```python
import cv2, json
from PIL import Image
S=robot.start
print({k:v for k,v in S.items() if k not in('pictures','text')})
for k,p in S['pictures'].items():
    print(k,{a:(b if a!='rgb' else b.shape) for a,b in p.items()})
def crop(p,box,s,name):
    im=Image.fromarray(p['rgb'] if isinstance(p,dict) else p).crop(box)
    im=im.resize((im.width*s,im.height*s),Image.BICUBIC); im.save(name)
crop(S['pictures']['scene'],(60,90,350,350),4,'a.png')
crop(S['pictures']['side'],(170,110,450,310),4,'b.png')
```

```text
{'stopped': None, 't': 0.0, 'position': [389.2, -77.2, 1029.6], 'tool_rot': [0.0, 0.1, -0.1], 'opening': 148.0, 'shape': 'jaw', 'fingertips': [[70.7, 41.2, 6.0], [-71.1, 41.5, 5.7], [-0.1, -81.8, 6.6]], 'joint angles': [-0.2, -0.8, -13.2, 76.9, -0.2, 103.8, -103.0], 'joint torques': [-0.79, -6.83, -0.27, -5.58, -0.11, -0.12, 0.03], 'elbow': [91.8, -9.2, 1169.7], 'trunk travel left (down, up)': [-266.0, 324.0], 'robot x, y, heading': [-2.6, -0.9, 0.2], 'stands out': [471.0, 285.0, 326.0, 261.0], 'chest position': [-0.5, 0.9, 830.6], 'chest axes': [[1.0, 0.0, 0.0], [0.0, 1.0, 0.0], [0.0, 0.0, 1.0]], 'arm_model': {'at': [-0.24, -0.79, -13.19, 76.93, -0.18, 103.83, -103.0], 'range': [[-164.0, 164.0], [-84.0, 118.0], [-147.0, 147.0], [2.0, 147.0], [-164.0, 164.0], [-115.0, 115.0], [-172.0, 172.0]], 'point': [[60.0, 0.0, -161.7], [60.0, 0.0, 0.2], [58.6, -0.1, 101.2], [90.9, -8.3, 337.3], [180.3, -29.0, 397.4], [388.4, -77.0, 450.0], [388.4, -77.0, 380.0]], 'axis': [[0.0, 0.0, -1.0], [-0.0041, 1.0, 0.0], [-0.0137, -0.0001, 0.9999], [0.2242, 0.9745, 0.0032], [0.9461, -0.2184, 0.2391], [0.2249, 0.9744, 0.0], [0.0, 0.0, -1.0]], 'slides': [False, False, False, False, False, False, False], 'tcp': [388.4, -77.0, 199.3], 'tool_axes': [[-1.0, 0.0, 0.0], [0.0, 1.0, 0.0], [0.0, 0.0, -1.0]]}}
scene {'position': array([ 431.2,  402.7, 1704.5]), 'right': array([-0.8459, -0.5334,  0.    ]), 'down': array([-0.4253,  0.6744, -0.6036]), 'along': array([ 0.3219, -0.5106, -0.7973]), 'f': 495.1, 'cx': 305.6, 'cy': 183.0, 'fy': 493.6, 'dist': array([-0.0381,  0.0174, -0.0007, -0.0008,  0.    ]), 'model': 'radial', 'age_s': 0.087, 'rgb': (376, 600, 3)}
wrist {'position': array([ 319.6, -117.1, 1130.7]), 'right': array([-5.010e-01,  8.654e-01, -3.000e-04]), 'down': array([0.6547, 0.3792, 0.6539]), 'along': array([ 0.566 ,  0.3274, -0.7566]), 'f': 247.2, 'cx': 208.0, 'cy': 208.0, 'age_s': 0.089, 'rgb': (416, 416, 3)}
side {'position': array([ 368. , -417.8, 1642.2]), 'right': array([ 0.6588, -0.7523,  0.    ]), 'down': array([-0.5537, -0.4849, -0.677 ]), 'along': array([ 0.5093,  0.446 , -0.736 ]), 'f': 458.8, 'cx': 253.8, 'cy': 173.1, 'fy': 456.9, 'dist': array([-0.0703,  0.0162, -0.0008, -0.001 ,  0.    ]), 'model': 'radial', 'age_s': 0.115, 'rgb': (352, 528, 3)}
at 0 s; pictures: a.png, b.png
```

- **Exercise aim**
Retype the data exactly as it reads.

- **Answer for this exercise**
```python
import cv2, json
from PIL import Image
S=robot.start
print({k:v for k,v in S.items() if k not in('pictures','text')})
for k,p in S['pictures'].items():
    print(k,{a:(b if a!='rgb' else b.shape) for a,b in p.items()})
def crop(p,box,s,name):
    im=Image.fromarray(p['rgb'] if isinstance(p,dict) else p).crop(box)
    im=im.resize((im.width*s,im.height*s),Image.BICUBIC); im.save(name)
crop(S['pictures']['scene'],(60,90,350,350),4,'a.png')
crop(S['pictures']['side'],(170,110,450,310),4,'b.png')
```

```text
{'stopped': None, 't': 0.0, 'position': [389.2, -77.2, 1029.6], 'tool_rot': [0.0, 0.1, -0.1], 'opening': 148.0, 'shape': 'jaw', 'fingertips': [[70.7, 41.2, 6.0], [-71.1, 41.5, 5.7], [-0.1, -81.8, 6.6]], 'joint angles': [-0.2, -0.8, -13.2, 76.9, -0.2, 103.8, -103.0], 'joint torques': [-0.79, -6.83, -0.27, -5.58, -0.11, -0.12, 0.03], 'elbow': [91.8, -9.2, 1169.7], 'trunk travel left (down, up)': [-266.0, 324.0], 'robot x, y, heading': [-2.6, -0.9, 0.2], 'stands out': [471.0, 285.0, 326.0, 261.0], 'chest position': [-0.5, 0.9, 830.6], 'chest axes': [[1.0, 0.0, 0.0], [0.0, 1.0, 0.0], [0.0, 0.0, 1.0]], 'arm_model': {'at': [-0.24, -0.79, -13.19, 76.93, -0.18, 103.83, -103.0], 'range': [[-164.0, 164.0], [-84.0, 118.0], [-147.0, 147.0], [2.0, 147.0], [-164.0, 164.0], [-115.0, 115.0], [-172.0, 172.0]], 'point': [[60.0, 0.0, -161.7], [60.0, 0.0, 0.2], [58.6, -0.1, 101.2], [90.9, -8.3, 337.3], [180.3, -29.0, 397.4], [388.4, -77.0, 450.0], [388.4, -77.0, 380.0]], 'axis': [[0.0, 0.0, -1.0], [-0.0041, 1.0, 0.0], [-0.0137, -0.0001, 0.9999], [0.2242, 0.9745, 0.0032], [0.9461, -0.2184, 0.2391], [0.2249, 0.9744, 0.0], [0.0, 0.0, -1.0]], 'slides': [False, False, False, False, False, False, False], 'tcp': [388.4, -77.0, 199.3], 'tool_axes': [[-1.0, 0.0, 0.0], [0.0, 1.0, 0.0], [0.0, 0.0, -1.0]]}}
scene {'position': array([ 431.2,  402.7, 1704.5]), 'right': array([-0.8459, -0.5334,  0.    ]), 'down': array([-0.4253,  0.6744, -0.6036]), 'along': array([ 0.3219, -0.5106, -0.7973]), 'f': 495.1, 'cx': 305.6, 'cy': 183.0, 'fy': 493.6, 'dist': array([-0.0381,  0.0174, -0.0007, -0.0008,  0.    ]), 'model': 'radial', 'age_s': 0.087, 'rgb': (376, 600, 3)}
wrist {'position': array([ 319.6, -117.1, 1130.7]), 'right': array([-5.010e-01,  8.654e-01, -3.000e-04]), 'down': array([0.6547, 0.3792, 0.6539]), 'along': array([ 0.566 ,  0.3274, -0.7566]), 'f': 247.2, 'cx': 208.0, 'cy': 208.0, 'age_s': 0.089, 'rgb': (416, 416, 3)}
side {'position': array([ 368. , -417.8, 1642.2]), 'right': array([ 0.6588, -0.7523,  0.    ]), 'down': array([-0.5537, -0.4849, -0.677 ]), 'along': array([ 0.5093,  0.446 , -0.736 ]), 'f': 458.8, 'cx': 253.8, 'cy': 173.1, 'fy': 456.9, 'dist': array([-0.0703,  0.0162, -0.0008, -0.001 ,  0.    ]), 'model': 'radial', 'age_s': 0.115, 'rgb': (352, 528, 3)}
at 0 s; pictures: a.png, b.png
```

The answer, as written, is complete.